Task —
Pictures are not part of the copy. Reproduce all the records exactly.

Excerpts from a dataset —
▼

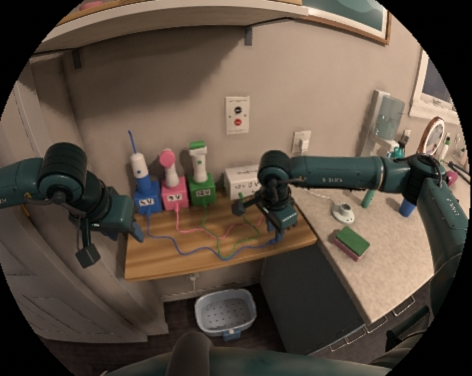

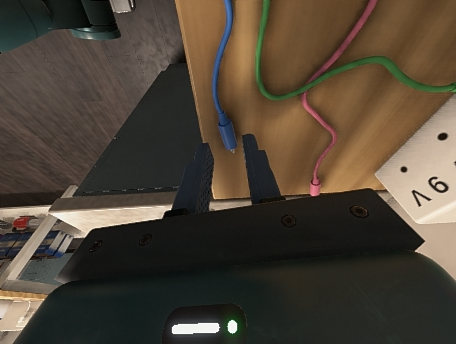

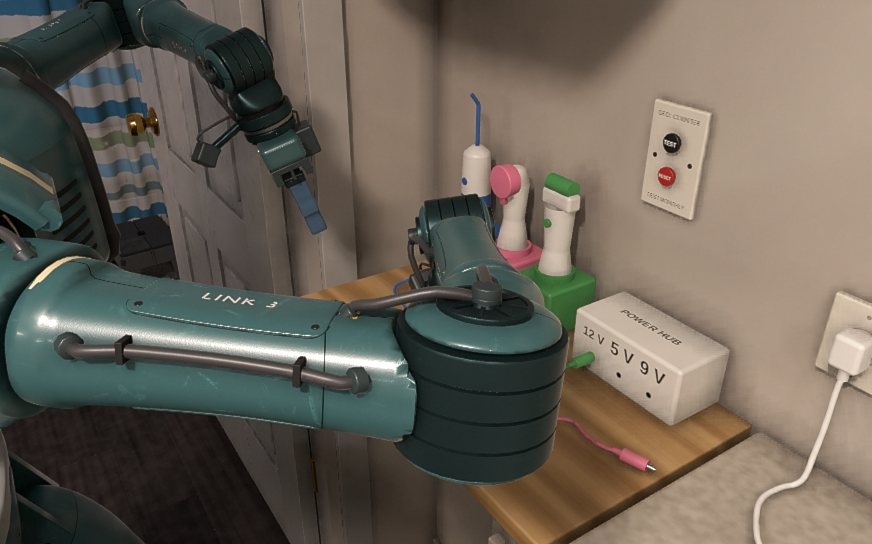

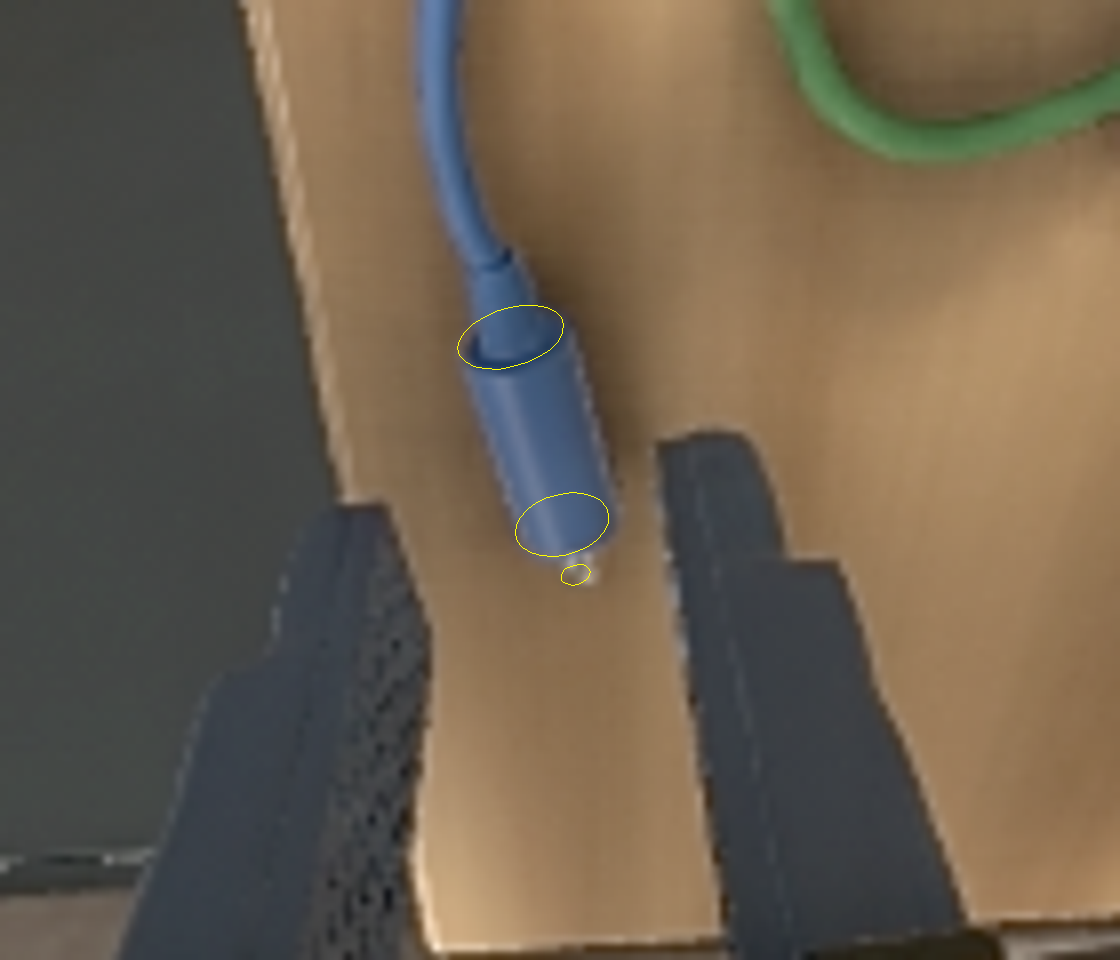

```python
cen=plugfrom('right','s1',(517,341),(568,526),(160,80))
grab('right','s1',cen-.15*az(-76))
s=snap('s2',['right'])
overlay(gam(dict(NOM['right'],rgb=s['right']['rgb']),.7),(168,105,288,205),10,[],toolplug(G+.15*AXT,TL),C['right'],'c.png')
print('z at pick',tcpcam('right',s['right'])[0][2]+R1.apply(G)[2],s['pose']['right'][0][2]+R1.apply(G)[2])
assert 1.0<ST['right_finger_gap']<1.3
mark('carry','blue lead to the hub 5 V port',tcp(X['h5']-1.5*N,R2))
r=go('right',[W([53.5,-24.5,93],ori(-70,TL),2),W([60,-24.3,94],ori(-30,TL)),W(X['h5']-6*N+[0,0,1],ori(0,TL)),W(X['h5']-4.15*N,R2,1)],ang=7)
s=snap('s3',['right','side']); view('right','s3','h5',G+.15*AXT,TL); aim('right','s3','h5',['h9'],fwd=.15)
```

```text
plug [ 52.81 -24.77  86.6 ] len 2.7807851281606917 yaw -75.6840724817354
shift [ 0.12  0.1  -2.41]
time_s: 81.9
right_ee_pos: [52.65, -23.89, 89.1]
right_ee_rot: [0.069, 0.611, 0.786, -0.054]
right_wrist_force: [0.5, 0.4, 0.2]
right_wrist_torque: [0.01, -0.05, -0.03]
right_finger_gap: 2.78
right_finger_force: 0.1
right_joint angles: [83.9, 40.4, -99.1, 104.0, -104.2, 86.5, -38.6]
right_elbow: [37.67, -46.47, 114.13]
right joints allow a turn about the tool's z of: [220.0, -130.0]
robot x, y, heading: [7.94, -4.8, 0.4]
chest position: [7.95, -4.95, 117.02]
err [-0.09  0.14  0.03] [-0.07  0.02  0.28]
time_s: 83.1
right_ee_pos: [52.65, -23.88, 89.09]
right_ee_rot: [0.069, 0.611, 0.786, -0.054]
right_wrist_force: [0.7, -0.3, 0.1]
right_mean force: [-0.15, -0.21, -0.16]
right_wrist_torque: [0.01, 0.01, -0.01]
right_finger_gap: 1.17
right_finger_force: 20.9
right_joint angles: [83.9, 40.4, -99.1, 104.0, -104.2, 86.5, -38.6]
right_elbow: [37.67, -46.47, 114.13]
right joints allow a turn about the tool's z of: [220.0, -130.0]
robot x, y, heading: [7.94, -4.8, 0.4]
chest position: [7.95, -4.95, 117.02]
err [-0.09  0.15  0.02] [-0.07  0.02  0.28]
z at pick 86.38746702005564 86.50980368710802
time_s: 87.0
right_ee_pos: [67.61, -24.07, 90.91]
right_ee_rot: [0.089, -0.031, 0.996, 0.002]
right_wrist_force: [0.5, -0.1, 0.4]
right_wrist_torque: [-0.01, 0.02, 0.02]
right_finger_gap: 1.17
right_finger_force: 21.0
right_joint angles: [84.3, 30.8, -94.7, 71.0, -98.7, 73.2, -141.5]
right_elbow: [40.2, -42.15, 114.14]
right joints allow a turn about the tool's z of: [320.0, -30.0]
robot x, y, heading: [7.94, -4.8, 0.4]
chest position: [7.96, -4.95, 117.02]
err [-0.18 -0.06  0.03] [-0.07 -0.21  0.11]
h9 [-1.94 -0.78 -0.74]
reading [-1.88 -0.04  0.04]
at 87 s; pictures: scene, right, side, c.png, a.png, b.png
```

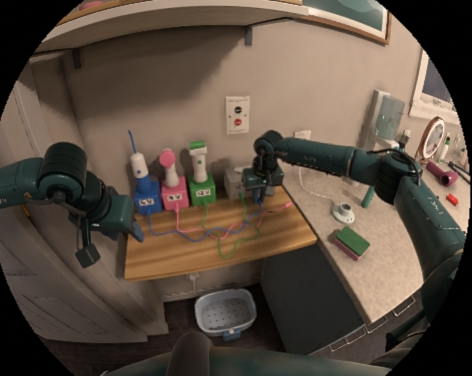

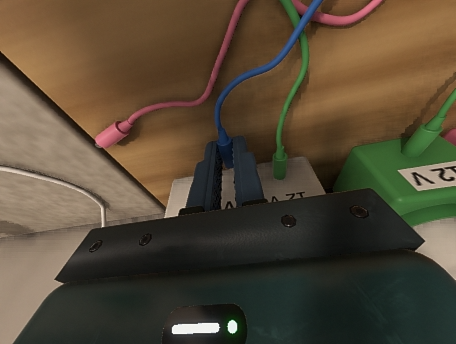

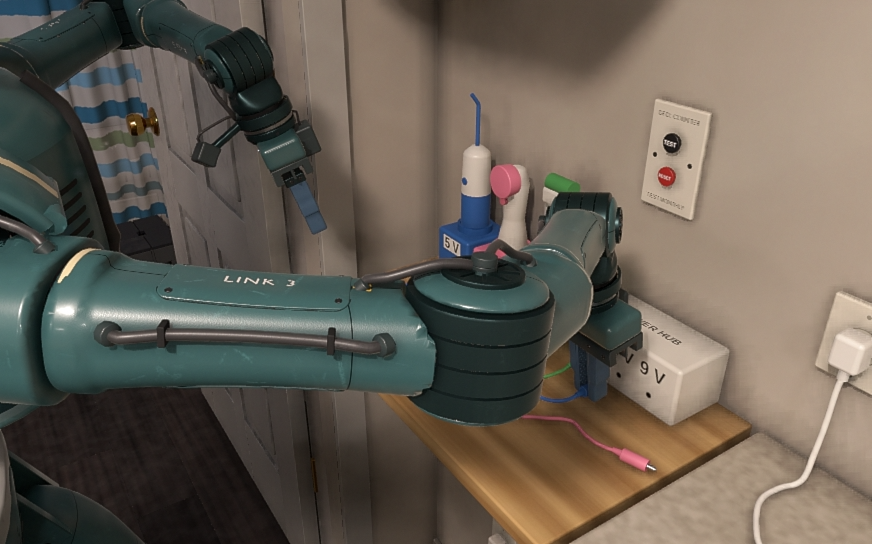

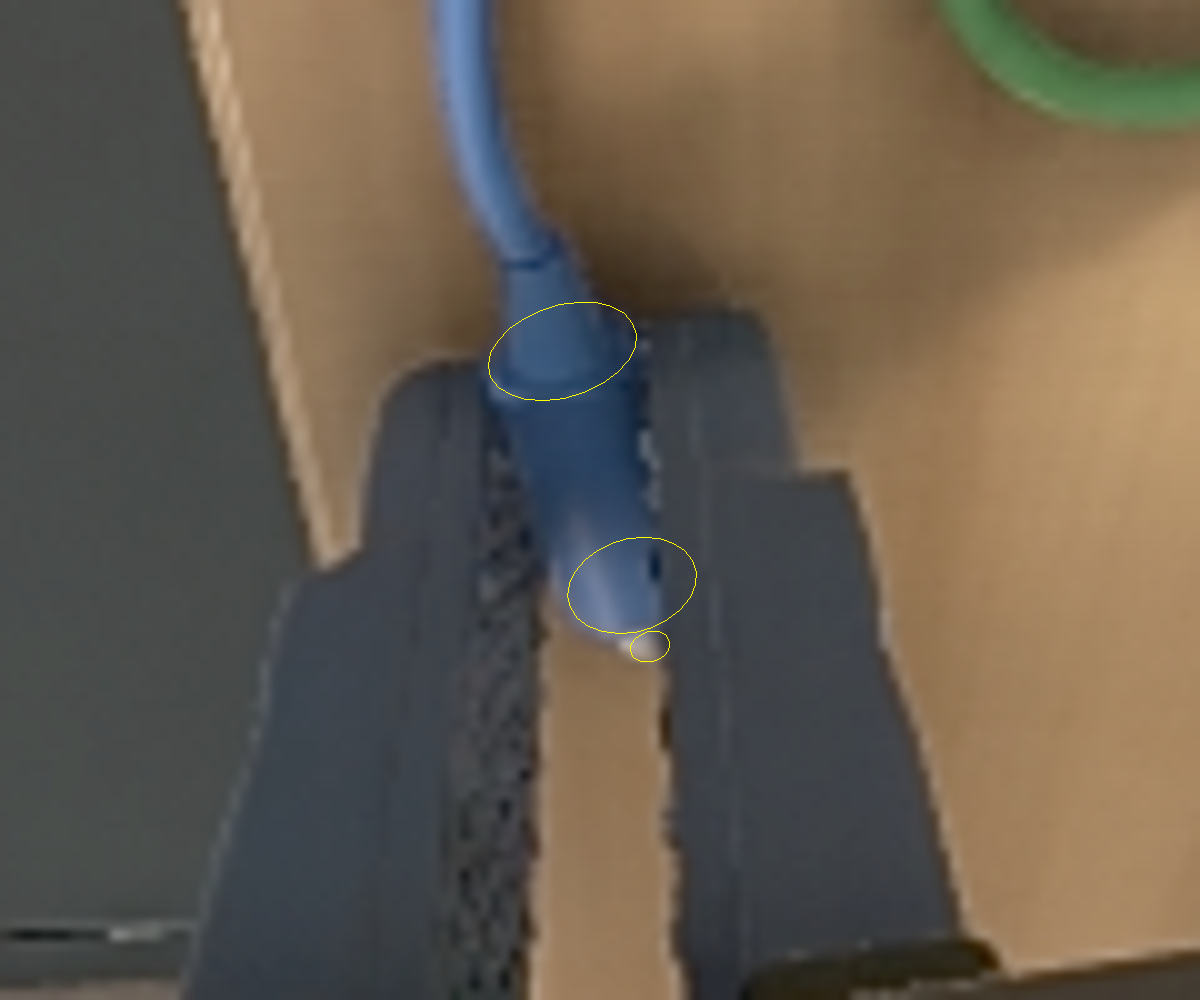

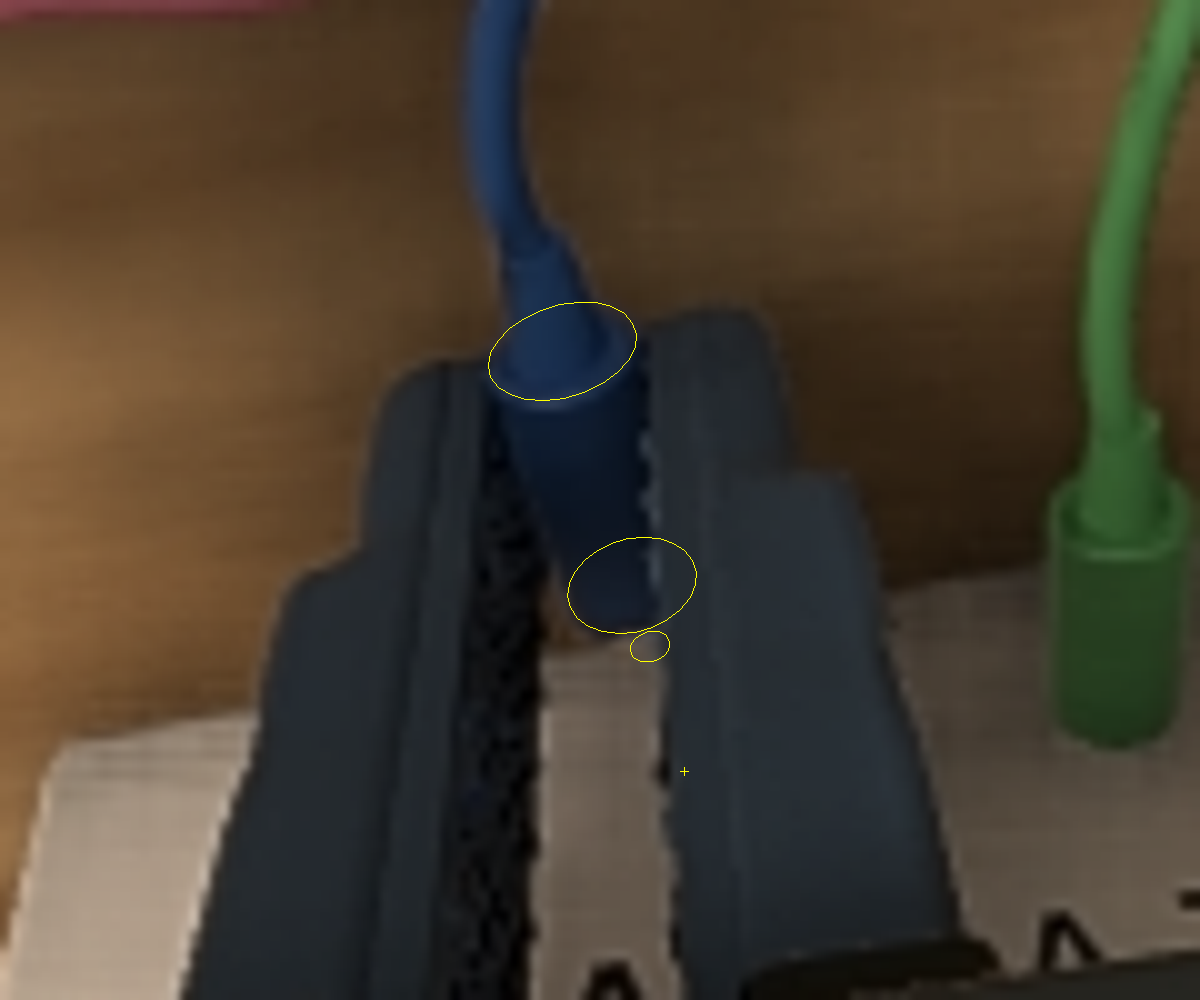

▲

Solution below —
```python
cen=plugfrom('right','s1',(517,341),(568,526),(160,80))
grab('right','s1',cen-.15*az(-76))
s=snap('s2',['right'])
overlay(gam(dict(NOM['right'],rgb=s['right']['rgb']),.7),(168,105,288,205),10,[],toolplug(G+.15*AXT,TL),C['right'],'c.png')
print('z at pick',tcpcam('right',s['right'])[0][2]+R1.apply(G)[2],s['pose']['right'][0][2]+R1.apply(G)[2])
assert 1.0<ST['right_finger_gap']<1.3
mark('carry','blue lead to the hub 5 V port',tcp(X['h5']-1.5*N,R2))
r=go('right',[W([53.5,-24.5,93],ori(-70,TL),2),W([60,-24.3,94],ori(-30,TL)),W(X['h5']-6*N+[0,0,1],ori(0,TL)),W(X['h5']-4.15*N,R2,1)],ang=7)
s=snap('s3',['right','side']); view('right','s3','h5',G+.15*AXT,TL); aim('right','s3','h5',['h9'],fwd=.15)
```

```text
plug [ 52.81 -24.77  86.6 ] len 2.7807851281606917 yaw -75.6840724817354
shift [ 0.12  0.1  -2.41]
time_s: 81.9
right_ee_pos: [52.65, -23.89, 89.1]
right_ee_rot: [0.069, 0.611, 0.786, -0.054]
right_wrist_force: [0.5, 0.4, 0.2]
right_wrist_torque: [0.01, -0.05, -0.03]
right_finger_gap: 2.78
right_finger_force: 0.1
right_joint angles: [83.9, 40.4, -99.1, 104.0, -104.2, 86.5, -38.6]
right_elbow: [37.67, -46.47, 114.13]
right joints allow a turn about the tool's z of: [220.0, -130.0]
robot x, y, heading: [7.94, -4.8, 0.4]
chest position: [7.95, -4.95, 117.02]
err [-0.09  0.14  0.03] [-0.07  0.02  0.28]
time_s: 83.1
right_ee_pos: [52.65, -23.88, 89.09]
right_ee_rot: [0.069, 0.611, 0.786, -0.054]
right_wrist_force: [0.7, -0.3, 0.1]
right_mean force: [-0.15, -0.21, -0.16]
right_wrist_torque: [0.01, 0.01, -0.01]
right_finger_gap: 1.17
right_finger_force: 20.9
right_joint angles: [83.9, 40.4, -99.1, 104.0, -104.2, 86.5, -38.6]
right_elbow: [37.67, -46.47, 114.13]
right joints allow a turn about the tool's z of: [220.0, -130.0]
robot x, y, heading: [7.94, -4.8, 0.4]
chest position: [7.95, -4.95, 117.02]
err [-0.09  0.15  0.02] [-0.07  0.02  0.28]
z at pick 86.38746702005564 86.50980368710802
time_s: 87.0
right_ee_pos: [67.61, -24.07, 90.91]
right_ee_rot: [0.089, -0.031, 0.996, 0.002]
right_wrist_force: [0.5, -0.1, 0.4]
right_wrist_torque: [-0.01, 0.02, 0.02]
right_finger_gap: 1.17
right_finger_force: 21.0
right_joint angles: [84.3, 30.8, -94.7, 71.0, -98.7, 73.2, -141.5]
right_elbow: [40.2, -42.15, 114.14]
right joints allow a turn about the tool's z of: [320.0, -30.0]
robot x, y, heading: [7.94, -4.8, 0.4]
chest position: [7.96, -4.95, 117.02]
err [-0.18 -0.06  0.03] [-0.07 -0.21  0.11]
h9 [-1.94 -0.78 -0.74]
reading [-1.88 -0.04  0.04]
at 87 s; pictures: scene, right, side, c.png, a.png, b.png
```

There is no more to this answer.